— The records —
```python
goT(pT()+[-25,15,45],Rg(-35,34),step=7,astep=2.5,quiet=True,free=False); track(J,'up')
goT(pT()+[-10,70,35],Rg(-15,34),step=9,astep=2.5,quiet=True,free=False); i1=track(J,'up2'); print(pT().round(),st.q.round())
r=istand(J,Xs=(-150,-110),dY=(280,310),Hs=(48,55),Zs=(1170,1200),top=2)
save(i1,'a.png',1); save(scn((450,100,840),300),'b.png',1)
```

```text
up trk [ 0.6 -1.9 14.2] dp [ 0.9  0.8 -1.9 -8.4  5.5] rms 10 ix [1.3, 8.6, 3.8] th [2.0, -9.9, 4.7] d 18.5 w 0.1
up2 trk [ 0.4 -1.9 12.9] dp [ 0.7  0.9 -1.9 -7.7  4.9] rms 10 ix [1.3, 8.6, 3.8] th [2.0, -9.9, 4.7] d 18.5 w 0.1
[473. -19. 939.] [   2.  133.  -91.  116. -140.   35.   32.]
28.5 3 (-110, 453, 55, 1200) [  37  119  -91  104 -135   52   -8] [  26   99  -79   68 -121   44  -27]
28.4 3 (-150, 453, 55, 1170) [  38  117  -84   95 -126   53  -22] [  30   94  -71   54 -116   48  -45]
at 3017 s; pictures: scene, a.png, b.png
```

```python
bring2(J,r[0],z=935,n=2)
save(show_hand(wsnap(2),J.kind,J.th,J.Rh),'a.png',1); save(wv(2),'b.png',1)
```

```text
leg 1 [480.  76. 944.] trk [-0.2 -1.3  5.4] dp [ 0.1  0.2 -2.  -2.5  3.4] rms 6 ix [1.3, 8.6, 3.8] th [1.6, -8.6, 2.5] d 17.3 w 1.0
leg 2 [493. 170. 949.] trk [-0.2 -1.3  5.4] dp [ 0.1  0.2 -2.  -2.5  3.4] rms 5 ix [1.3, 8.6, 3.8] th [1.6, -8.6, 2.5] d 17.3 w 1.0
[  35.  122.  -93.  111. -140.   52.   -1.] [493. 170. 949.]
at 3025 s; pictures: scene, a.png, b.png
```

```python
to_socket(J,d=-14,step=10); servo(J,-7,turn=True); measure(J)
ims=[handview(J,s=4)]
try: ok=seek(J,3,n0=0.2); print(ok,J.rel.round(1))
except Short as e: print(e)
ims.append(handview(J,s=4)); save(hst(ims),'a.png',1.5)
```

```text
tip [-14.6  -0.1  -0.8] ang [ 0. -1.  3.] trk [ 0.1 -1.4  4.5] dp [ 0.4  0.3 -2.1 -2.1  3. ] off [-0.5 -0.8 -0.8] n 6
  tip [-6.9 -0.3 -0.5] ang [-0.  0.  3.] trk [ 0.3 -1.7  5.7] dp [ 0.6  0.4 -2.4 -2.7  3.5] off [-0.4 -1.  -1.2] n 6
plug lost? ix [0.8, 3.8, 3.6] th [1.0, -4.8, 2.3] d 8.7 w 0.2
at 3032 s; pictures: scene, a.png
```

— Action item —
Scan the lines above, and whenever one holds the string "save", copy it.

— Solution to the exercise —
save(i1,'a.png',1); save(scn((450,100,840),300),'b.png',1)
save(show_hand(wsnap(2),J.kind,J.th,J.Rh),'a.png',1); save(wv(2),'b.png',1)
ims.append(handview(J,s=4)); save(hst(ims),'a.png',1.5)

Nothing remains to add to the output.